When you hear the term “moralism” and it is used as a negative thing, what is your reaction? After all, what can be wrong with morals? Isn’t a lot of the problem with our culture due to a catastrophic slide in morality?
There is, of course, nothing wrong with good morals and, yes, we have witnessed a tragic decline in morality in America. A culture which fights for the “right” of a boy who thinks he is a girl to use the girls’ restroom and tells the offended girls that they need to learn to deal with it is a culture which has lost almost all sense of morality, not to mention common sense.
People are rightly concerned about the abysmally low level of morality in America. The problem, though, occurs when a concern for morality is confused with the gospel of Jesus Christ.
Moralism is a belief system when emphasizes the overarching importance of morality. Being a good person, emphasizing morality, being with like-minded people, and seeking to convert others to your view of morality are all characteristic of moralism. In truth, moralism is another gospel, and that should be a cause for great concern.

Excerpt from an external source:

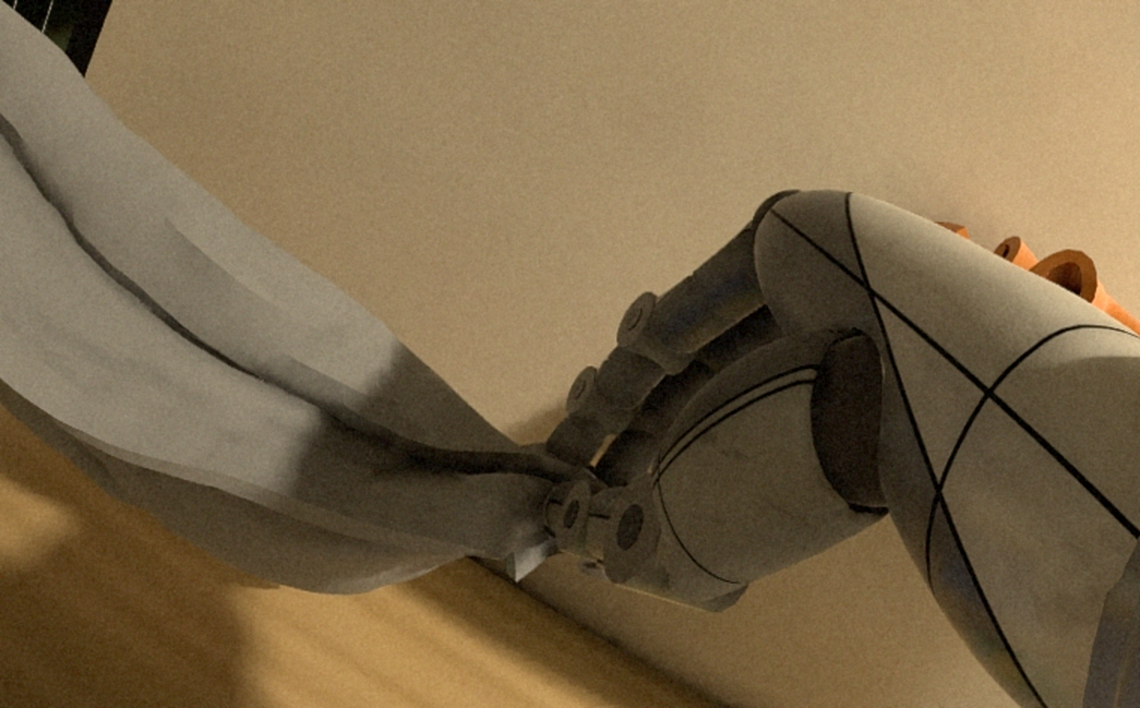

Moralism is what characterizes most churches in America today, and we Baptists are no exception. All moralists do not hold to the same set of moral values, but they all see morality, at least their conception of morality, as fundamental. When someone tells you, “We don’t need to get hung up on doctrine. We just need to be good people and have great relationships,” you are listening to a moralist, and that’s not a good thing.
The great danger of moralism is that it replaces the gospel of Jesus Christ. Indeed, moralism is the antithesis of the gospel because the moralist essentially believes that he is right with God because he is a moral person, though he may deny that and invoke his need for Jesus. The gospel, however, reveals that our efforts at self-reformation and our seeking to be righteous are fraught with sin (Isaiah 64:6). Our being accepted by God is due solely to God’s counting us righteous through faith in the crucified and risen Jesus Christ (see Romans 4 and 5; also 2 Corinthians 5:21).
In a September 11, 2012, blog post entitled “Christian Values Cannot Save Anyone,” Al Mohler writes: “Parents who raise their children with nothing more than Christian values should not be surprised when their children abandon those values. If the child or young person does not have a firm commitment to Christ and to the truth of the Christian faith, values will have no binding authority, and we should not expect that they would. Most of our neighbors have some commitment to Christian values, but what they desperately need is salvation from their sins. This does not come by Christian values, no matter how fervently held. Salvation comes only by the gospel of Jesus Christ.”
Dr. Mohler goes on to explain: “Human beings are natural-born moralists, and moralism is the most potent of all the false gospels. The language of ‘values’ is the language of moralism and cultural Protestantism . . . . This is the religion that produces cultural Christians, and cultural Christianity soon dissipates into atheism, agnosticism, and other forms of non-belief. Cultural Christianity is the great denomination of moralism, and far too many church folk fail to recognize that their own religion is only cultural Christianity — not the genuine Christian faith.”
“Christian moralists” will attend worship services, get involved in Bible studies, go on Christian social trips, and do short term missions. There is enough “Jesus-talk” to make it all seem Christian, but it’s not biblical Christianity. It is moralism. And it is eternally deadly: “But even if we or an angel from heaven should preach to you a gospel contrary to the one we preached to you, let him be accursed” (Galatians 1:8).